All we have left are memories and the ‘I wish I would haves’
It was one of those frigid cold mornings in January when temperatures hovered near 10 degrees.
I have always said that you truly feel alive in frigid temperatures when every sense in your body is forced to awaken with the ambush of cold. The hairs on the back of your neck stand up and the ones in your nose tickle.
The clear sky was illuminated by twinkling stars that morning, as each breath I released created a cloudy mist.
I had to be at work early, and it was still dark outside when I went over to feed the horses. As I fumbled around trying to get my head lamp adjusted, I saw only two silhouettes standing near the feeding area.
After attaching the light to my head, I was able to get a better look at the pen where I kept my mare. She was lying down in the middle of the pen, her breath visible in the cold air. While it is not an uncommon sight to see a horse lying down, as soon as I saw her, I knew it was time.
For those who have kept up with my saga, you will recall my mare was diagnosed with streptococcus zooepidemicus, or Strep Zoo, last October.
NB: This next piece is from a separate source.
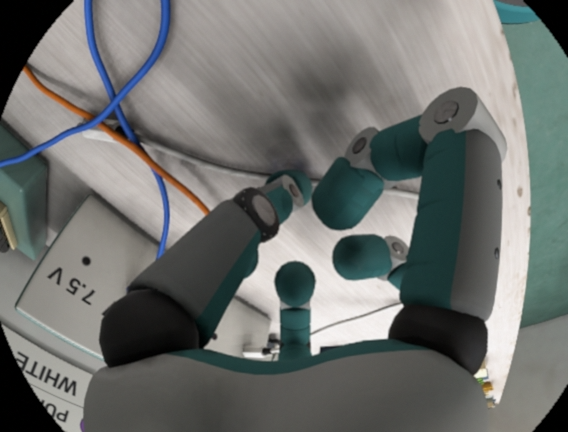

She improved briefly but then began to show symptoms of laminitis toward the end of November. Her appetite was still hearty and her ears perked whenever I whistled but I knew her feet were sore as she gently meandered around the field.
Selfishly, I wanted to get through the holidays. As this was the second year she had endured a laminitis episode during the winter, I held on to the hope she would get through this one, too. I began putting Styrofoam pads on the bottom of her feet to help cushion the soles of her feet.
When a horse founders, the tiny laminae in the hoof tear and the coffin bone rotates down. The pads work as a shock absorber reducing the pressure and providing additional support to the hoof.
Some days she seemed to improve but for the most part she steadily declined. Her heart and mind seemed to still yearn to run in mountain pastures, but her feet were forever disabled. I should have let her go in December, but I just couldn’t face that realization.
The farrier came out after the first of the year, and his words were simple. When I ask him if he thought she would pull through this, he admitted she probably would eventually. He added, however, that she would inevitably go through this each winter, and he asked me if it was fair for her to experience this pain.
“If it was my horse, I would probably put her down” were his last words. She was 18 years old, still young in horse years, but given her history of chronic laminitis, relapse was inevitable.
I went to work that morning after finding her lying in the pen, realizing her fight was over. She tried to get up, her heart forever strong, but her pain too overwhelming.
My son called me later that morning, confirming the decision I already had made. I called the veterinarian and made the appointment.
I want to take the opportunity to thank my son, Josh, and his friends, especially the Hatch brothers, for helping me out during that emotional day.
I threw her and the geldings some hay and they shared a last meal. Then I loaded her up in the horse trailer for her last ride to the back of my son’s property. The euthanasia was quick, she went down immediately. She suffers no more.
There aren’t any horse cemeteries I am aware of, and, unfortunately, most large animals that are euthanized or die of natural causes are taken to county landfills. I could not imagine this as my soulmate’s last resting place. My son called his friends, and they brought a backhoe.
We laid her to rest under a large cottonwood tree at the back of his property.
I will mourn this special creature until I see her on the other side. I miss her smell and the way she turned her head when I whistled. I miss sitting on her back overlooking the Colorado River on a hot summer night and riding the West Elks rounding cows up in the fall.
I wish I would have ridden her more last summer for there is no greater feeling than sitting in the saddle. I yearn for another ride.
Whatever best friend brings joy to your life, I encourage you not to take time for granted.
These special creatures that fill our lives with so much happiness are with us such a short time. When they are gone, all that is left are memories and the “I wish I would haves.”